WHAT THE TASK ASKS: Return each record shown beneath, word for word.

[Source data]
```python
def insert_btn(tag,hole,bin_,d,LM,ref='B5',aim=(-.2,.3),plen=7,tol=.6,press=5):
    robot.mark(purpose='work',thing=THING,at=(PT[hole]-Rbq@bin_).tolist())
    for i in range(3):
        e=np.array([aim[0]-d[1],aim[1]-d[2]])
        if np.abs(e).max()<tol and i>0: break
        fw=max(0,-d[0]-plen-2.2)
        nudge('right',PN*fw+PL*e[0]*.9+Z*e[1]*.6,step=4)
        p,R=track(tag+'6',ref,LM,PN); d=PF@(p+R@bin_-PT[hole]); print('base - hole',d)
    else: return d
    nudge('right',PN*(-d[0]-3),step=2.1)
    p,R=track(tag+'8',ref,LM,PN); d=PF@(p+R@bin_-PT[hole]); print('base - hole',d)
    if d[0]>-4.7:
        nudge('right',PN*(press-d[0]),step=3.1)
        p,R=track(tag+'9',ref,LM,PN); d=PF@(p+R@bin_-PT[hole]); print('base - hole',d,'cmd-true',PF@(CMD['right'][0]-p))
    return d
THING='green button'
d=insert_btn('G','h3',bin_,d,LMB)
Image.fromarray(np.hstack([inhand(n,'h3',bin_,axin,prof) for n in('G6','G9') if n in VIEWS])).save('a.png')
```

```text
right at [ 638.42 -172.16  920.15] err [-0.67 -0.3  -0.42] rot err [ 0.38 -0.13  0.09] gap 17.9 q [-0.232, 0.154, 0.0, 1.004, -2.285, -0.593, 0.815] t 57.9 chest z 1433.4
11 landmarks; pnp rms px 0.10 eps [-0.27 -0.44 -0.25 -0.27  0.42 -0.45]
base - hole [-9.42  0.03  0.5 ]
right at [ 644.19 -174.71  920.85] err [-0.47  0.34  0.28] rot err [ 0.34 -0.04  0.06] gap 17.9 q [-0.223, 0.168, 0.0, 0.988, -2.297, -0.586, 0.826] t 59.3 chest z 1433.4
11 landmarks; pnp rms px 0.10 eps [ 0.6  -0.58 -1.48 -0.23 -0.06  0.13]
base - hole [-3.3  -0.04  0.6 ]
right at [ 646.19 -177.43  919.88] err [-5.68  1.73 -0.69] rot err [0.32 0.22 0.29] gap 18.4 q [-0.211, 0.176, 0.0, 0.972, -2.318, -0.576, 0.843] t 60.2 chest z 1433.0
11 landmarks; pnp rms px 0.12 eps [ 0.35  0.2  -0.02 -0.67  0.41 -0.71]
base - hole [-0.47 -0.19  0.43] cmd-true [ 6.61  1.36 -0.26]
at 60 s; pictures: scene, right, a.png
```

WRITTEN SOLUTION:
```python
def insert_btn(tag,hole,bin_,d,LM,ref='B5',aim=(-.2,.3),plen=7,tol=.6,press=5):
    robot.mark(purpose='work',thing=THING,at=(PT[hole]-Rbq@bin_).tolist())
    for i in range(3):
        e=np.array([aim[0]-d[1],aim[1]-d[2]])
        if np.abs(e).max()<tol and i>0: break
        fw=max(0,-d[0]-plen-2.2)
        nudge('right',PN*fw+PL*e[0]*.9+Z*e[1]*.6,step=4)
        p,R=track(tag+'6',ref,LM,PN); d=PF@(p+R@bin_-PT[hole]); print('base - hole',d)
    else: return d
    nudge('right',PN*(-d[0]-3),step=2.1)
    p,R=track(tag+'8',ref,LM,PN); d=PF@(p+R@bin_-PT[hole]); print('base - hole',d)
    if d[0]>-4.7:
        nudge('right',PN*(press-d[0]),step=3.1)
        p,R=track(tag+'9',ref,LM,PN); d=PF@(p+R@bin_-PT[hole]); print('base - hole',d,'cmd-true',PF@(CMD['right'][0]-p))
    return d
THING='green button'
d=insert_btn('G','h3',bin_,d,LMB)
Image.fromarray(np.hstack([inhand(n,'h3',bin_,axin,prof) for n in('G6','G9') if n in VIEWS])).save('a.png')
```

```text
right at [ 638.42 -172.16  920.15] err [-0.67 -0.3  -0.42] rot err [ 0.38 -0.13  0.09] gap 17.9 q [-0.232, 0.154, 0.0, 1.004, -2.285, -0.593, 0.815] t 57.9 chest z 1433.4
11 landmarks; pnp rms px 0.10 eps [-0.27 -0.44 -0.25 -0.27  0.42 -0.45]
base - hole [-9.42  0.03  0.5 ]
right at [ 644.19 -174.71  920.85] err [-0.47  0.34  0.28] rot err [ 0.34 -0.04  0.06] gap 17.9 q [-0.223, 0.168, 0.0, 0.988, -2.297, -0.586, 0.826] t 59.3 chest z 1433.4
11 landmarks; pnp rms px 0.10 eps [ 0.6  -0.58 -1.48 -0.23 -0.06  0.13]
base - hole [-3.3  -0.04  0.6 ]
right at [ 646.19 -177.43  919.88] err [-5.68  1.73 -0.69] rot err [0.32 0.22 0.29] gap 18.4 q [-0.211, 0.176, 0.0, 0.972, -2.318, -0.576, 0.843] t 60.2 chest z 1433.0
11 landmarks; pnp rms px 0.12 eps [ 0.35  0.2  -0.02 -0.67  0.41 -0.71]
base - hole [-0.47 -0.19  0.43] cmd-true [ 6.61  1.36 -0.26]
at 60 s; pictures: scene, right, a.png
```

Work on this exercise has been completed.